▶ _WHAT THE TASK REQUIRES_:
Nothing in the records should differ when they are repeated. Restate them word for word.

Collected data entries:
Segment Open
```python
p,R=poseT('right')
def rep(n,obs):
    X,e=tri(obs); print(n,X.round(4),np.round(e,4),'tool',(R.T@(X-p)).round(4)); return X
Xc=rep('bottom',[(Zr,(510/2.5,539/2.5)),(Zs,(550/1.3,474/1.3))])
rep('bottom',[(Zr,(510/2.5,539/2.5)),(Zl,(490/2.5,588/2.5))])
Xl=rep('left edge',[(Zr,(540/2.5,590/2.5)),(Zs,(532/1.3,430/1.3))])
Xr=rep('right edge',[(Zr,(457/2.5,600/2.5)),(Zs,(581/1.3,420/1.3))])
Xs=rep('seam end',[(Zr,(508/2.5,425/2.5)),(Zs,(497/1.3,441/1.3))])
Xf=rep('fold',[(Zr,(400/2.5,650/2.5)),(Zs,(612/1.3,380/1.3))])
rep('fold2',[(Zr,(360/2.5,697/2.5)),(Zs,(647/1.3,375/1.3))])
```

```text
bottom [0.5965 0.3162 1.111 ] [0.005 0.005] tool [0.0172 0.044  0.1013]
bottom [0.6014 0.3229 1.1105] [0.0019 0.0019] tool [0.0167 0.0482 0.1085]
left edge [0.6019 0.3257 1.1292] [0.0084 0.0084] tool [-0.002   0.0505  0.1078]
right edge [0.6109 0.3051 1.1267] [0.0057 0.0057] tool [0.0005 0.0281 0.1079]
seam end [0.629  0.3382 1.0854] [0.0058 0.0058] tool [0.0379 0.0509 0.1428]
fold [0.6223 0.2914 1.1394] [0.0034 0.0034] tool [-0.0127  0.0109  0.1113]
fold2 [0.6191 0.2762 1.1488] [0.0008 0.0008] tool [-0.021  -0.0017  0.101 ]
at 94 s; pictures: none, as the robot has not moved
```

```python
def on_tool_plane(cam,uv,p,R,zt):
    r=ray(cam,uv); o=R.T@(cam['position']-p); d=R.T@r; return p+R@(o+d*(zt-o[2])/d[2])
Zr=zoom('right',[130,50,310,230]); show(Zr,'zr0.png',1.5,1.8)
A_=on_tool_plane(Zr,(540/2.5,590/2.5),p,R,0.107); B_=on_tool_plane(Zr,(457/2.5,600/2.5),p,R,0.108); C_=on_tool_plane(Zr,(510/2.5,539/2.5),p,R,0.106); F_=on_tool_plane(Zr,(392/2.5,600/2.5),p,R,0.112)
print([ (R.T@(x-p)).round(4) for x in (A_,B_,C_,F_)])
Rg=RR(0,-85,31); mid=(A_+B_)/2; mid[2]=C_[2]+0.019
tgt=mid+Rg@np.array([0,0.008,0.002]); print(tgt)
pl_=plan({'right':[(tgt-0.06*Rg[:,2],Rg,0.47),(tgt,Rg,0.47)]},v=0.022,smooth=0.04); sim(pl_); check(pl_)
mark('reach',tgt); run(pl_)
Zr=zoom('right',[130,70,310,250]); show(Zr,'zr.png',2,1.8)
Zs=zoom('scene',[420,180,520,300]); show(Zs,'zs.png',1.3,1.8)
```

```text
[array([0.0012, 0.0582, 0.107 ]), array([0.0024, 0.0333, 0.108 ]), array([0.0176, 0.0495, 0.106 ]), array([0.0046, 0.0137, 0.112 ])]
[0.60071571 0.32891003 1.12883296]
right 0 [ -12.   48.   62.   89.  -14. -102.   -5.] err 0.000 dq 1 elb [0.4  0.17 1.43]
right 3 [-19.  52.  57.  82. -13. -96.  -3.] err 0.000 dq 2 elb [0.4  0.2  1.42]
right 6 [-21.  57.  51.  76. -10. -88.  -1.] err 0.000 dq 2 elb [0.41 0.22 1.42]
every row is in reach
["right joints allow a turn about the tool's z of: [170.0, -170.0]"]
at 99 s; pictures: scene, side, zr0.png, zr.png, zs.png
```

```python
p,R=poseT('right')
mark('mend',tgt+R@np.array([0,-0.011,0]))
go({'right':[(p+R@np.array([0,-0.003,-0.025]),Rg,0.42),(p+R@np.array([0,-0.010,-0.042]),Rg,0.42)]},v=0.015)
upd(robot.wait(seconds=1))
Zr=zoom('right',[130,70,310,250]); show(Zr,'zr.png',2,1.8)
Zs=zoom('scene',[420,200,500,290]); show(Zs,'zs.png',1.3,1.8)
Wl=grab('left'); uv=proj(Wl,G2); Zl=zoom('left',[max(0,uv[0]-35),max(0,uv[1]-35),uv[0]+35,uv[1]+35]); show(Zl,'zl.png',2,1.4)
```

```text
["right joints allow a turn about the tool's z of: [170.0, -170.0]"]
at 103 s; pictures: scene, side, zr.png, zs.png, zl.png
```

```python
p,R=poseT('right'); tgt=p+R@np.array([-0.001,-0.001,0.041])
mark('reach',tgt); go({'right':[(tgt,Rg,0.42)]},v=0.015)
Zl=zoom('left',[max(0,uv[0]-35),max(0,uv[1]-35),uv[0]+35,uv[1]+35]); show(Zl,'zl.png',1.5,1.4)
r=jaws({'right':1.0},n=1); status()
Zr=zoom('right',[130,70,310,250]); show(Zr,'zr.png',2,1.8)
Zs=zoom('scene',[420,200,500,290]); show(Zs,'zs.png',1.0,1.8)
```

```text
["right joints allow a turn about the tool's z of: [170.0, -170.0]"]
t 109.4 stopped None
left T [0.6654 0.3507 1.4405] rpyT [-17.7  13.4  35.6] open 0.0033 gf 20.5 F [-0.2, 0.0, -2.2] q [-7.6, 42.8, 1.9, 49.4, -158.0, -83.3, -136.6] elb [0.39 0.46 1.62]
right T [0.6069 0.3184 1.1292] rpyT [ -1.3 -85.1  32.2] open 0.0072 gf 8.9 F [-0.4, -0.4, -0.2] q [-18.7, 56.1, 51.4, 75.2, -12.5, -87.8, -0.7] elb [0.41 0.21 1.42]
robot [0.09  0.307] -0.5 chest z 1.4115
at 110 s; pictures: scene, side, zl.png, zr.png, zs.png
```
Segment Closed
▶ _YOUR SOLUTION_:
```python
p,R=poseT('right')
def rep(n,obs):
    X,e=tri(obs); print(n,X.round(4),np.round(e,4),'tool',(R.T@(X-p)).round(4)); return X
Xc=rep('bottom',[(Zr,(510/2.5,539/2.5)),(Zs,(550/1.3,474/1.3))])
rep('bottom',[(Zr,(510/2.5,539/2.5)),(Zl,(490/2.5,588/2.5))])
Xl=rep('left edge',[(Zr,(540/2.5,590/2.5)),(Zs,(532/1.3,430/1.3))])
Xr=rep('right edge',[(Zr,(457/2.5,600/2.5)),(Zs,(581/1.3,420/1.3))])
Xs=rep('seam end',[(Zr,(508/2.5,425/2.5)),(Zs,(497/1.3,441/1.3))])
Xf=rep('fold',[(Zr,(400/2.5,650/2.5)),(Zs,(612/1.3,380/1.3))])
rep('fold2',[(Zr,(360/2.5,697/2.5)),(Zs,(647/1.3,375/1.3))])
```

```text
bottom [0.5965 0.3162 1.111 ] [0.005 0.005] tool [0.0172 0.044  0.1013]
bottom [0.6014 0.3229 1.1105] [0.0019 0.0019] tool [0.0167 0.0482 0.1085]
left edge [0.6019 0.3257 1.1292] [0.0084 0.0084] tool [-0.002   0.0505  0.1078]
right edge [0.6109 0.3051 1.1267] [0.0057 0.0057] tool [0.0005 0.0281 0.1079]
seam end [0.629  0.3382 1.0854] [0.0058 0.0058] tool [0.0379 0.0509 0.1428]
fold [0.6223 0.2914 1.1394] [0.0034 0.0034] tool [-0.0127  0.0109  0.1113]
fold2 [0.6191 0.2762 1.1488] [0.0008 0.0008] tool [-0.021  -0.0017  0.101 ]
at 94 s; pictures: none, as the robot has not moved
```

```python
def on_tool_plane(cam,uv,p,R,zt):
    r=ray(cam,uv); o=R.T@(cam['position']-p); d=R.T@r; return p+R@(o+d*(zt-o[2])/d[2])
Zr=zoom('right',[130,50,310,230]); show(Zr,'zr0.png',1.5,1.8)
A_=on_tool_plane(Zr,(540/2.5,590/2.5),p,R,0.107); B_=on_tool_plane(Zr,(457/2.5,600/2.5),p,R,0.108); C_=on_tool_plane(Zr,(510/2.5,539/2.5),p,R,0.106); F_=on_tool_plane(Zr,(392/2.5,600/2.5),p,R,0.112)
print([ (R.T@(x-p)).round(4) for x in (A_,B_,C_,F_)])
Rg=RR(0,-85,31); mid=(A_+B_)/2; mid[2]=C_[2]+0.019
tgt=mid+Rg@np.array([0,0.008,0.002]); print(tgt)
pl_=plan({'right':[(tgt-0.06*Rg[:,2],Rg,0.47),(tgt,Rg,0.47)]},v=0.022,smooth=0.04); sim(pl_); check(pl_)
mark('reach',tgt); run(pl_)
Zr=zoom('right',[130,70,310,250]); show(Zr,'zr.png',2,1.8)
Zs=zoom('scene',[420,180,520,300]); show(Zs,'zs.png',1.3,1.8)
```

```text
[array([0.0012, 0.0582, 0.107 ]), array([0.0024, 0.0333, 0.108 ]), array([0.0176, 0.0495, 0.106 ]), array([0.0046, 0.0137, 0.112 ])]
[0.60071571 0.32891003 1.12883296]
right 0 [ -12.   48.   62.   89.  -14. -102.   -5.] err 0.000 dq 1 elb [0.4  0.17 1.43]
right 3 [-19.  52.  57.  82. -13. -96.  -3.] err 0.000 dq 2 elb [0.4  0.2  1.42]
right 6 [-21.  57.  51.  76. -10. -88.  -1.] err 0.000 dq 2 elb [0.41 0.22 1.42]
every row is in reach
["right joints allow a turn about the tool's z of: [170.0, -170.0]"]
at 99 s; pictures: scene, side, zr0.png, zr.png, zs.png
```

```python
p,R=poseT('right')
mark('mend',tgt+R@np.array([0,-0.011,0]))
go({'right':[(p+R@np.array([0,-0.003,-0.025]),Rg,0.42),(p+R@np.array([0,-0.010,-0.042]),Rg,0.42)]},v=0.015)
upd(robot.wait(seconds=1))
Zr=zoom('right',[130,70,310,250]); show(Zr,'zr.png',2,1.8)
Zs=zoom('scene',[420,200,500,290]); show(Zs,'zs.png',1.3,1.8)
Wl=grab('left'); uv=proj(Wl,G2); Zl=zoom('left',[max(0,uv[0]-35),max(0,uv[1]-35),uv[0]+35,uv[1]+35]); show(Zl,'zl.png',2,1.4)
```

```text
["right joints allow a turn about the tool's z of: [170.0, -170.0]"]
at 103 s; pictures: scene, side, zr.png, zs.png, zl.png
```

```python
p,R=poseT('right'); tgt=p+R@np.array([-0.001,-0.001,0.041])
mark('reach',tgt); go({'right':[(tgt,Rg,0.42)]},v=0.015)
Zl=zoom('left',[max(0,uv[0]-35),max(0,uv[1]-35),uv[0]+35,uv[1]+35]); show(Zl,'zl.png',1.5,1.4)
r=jaws({'right':1.0},n=1); status()
Zr=zoom('right',[130,70,310,250]); show(Zr,'zr.png',2,1.8)
Zs=zoom('scene',[420,200,500,290]); show(Zs,'zs.png',1.0,1.8)
```

```text
["right joints allow a turn about the tool's z of: [170.0, -170.0]"]
t 109.4 stopped None
left T [0.6654 0.3507 1.4405] rpyT [-17.7  13.4  35.6] open 0.0033 gf 20.5 F [-0.2, 0.0, -2.2] q [-7.6, 42.8, 1.9, 49.4, -158.0, -83.3, -136.6] elb [0.39 0.46 1.62]
right T [0.6069 0.3184 1.1292] rpyT [ -1.3 -85.1  32.2] open 0.0072 gf 8.9 F [-0.4, -0.4, -0.2] q [-18.7, 56.1, 51.4, 75.2, -12.5, -87.8, -0.7] elb [0.41 0.21 1.42]
robot [0.09  0.307] -0.5 chest z 1.4115
at 110 s; pictures: scene, side, zl.png, zr.png, zs.png
```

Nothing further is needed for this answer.